Written by Richard MacManus / September 2, 2009 6:00 AM / 9 Comments

At the SemTech conference in June I met with William Mougayar, founder and CEO of a semantic news platform called Eqentia. At the time the product was in development, but it is officially launching today. In a nutshell, Eqentia aggregates content into topics using semantic technology. In that respect it is similar to OpenCalais (our coverage) and Evri (our coverage). While all three products have different focuses, each semantically tags and aggregates content in a contextual manner.

The difference, claims Eqentia, is that "with Evri or OpenCalais, the onus is on the programmer." Eqentia says that with its product, "the content is already semanticized and all you have to do is to place it on your portal while preserving your SEO." The other two companies may disagree with that, but let's take a closer look at Eqentia.

Disclosure: We have decided to use this product on ReadWriteWeb, to fuel our upcoming topic pages. Expect this feature to launch within a few weeks.

At its heart, Eqentia is an aggregation platform. It promotes itself as "an aggregator of context, not just content." The way it does this is to add context in the navigation. Each portal has its own taxonomy, which Mougayar described as "a bit like a hierarchical tagging structure." He said that "we basically wrap any content with a semantic wrapper."

How it Works

Under the hood, Eqentia does "content harvesting" from social media sites such as Twitter, blogs and more. Currently Eqentia is getting content from over 13,000 feeds, collecting an estimated 65,000 articles daily.

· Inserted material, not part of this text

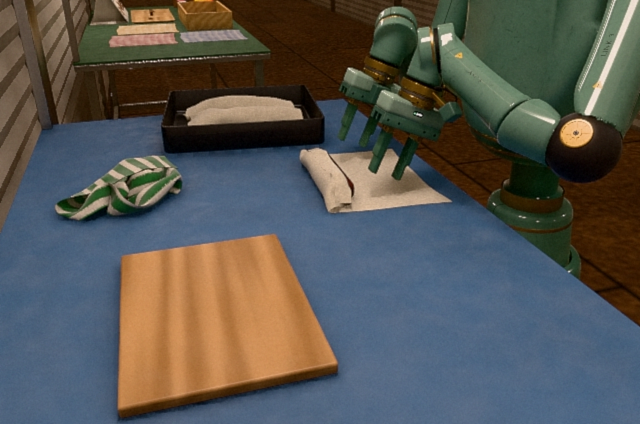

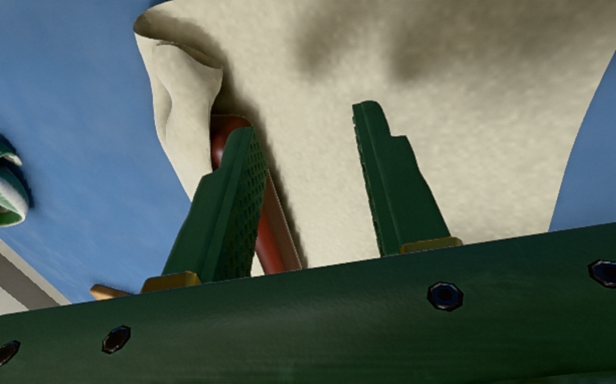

Eqentia told us that it's indexed 20 million articles so far. The largest topic currently is Outsourcing, with 90,000 articles. Other topics include: Cloud Computing: 60,000; Supply Chain Management: 40,000; Twitter: 20,000; Social Media: 11,000.

Eqentia then does "text mining and filtering" and the results are run through an "Aggregation Engine" (which has rules for sources and filters). Finally there is what Eqentia calls "Semantics Management" - including entity extractions, taxonomy definition, controlled vocabulary.

What The User Gets

Eqentia is starting off with a focus on "professional" content topics. It will target business and technology content, ignoring more mainstream topics like current affairs, sports, entertainment.

Eqentia is launching with 3 products:

1) Out-of-the-box portals. These will give general users free access to topic streams (of which there are 12 at launch, with more coming). There will be email options, widgets and RSS feeds available.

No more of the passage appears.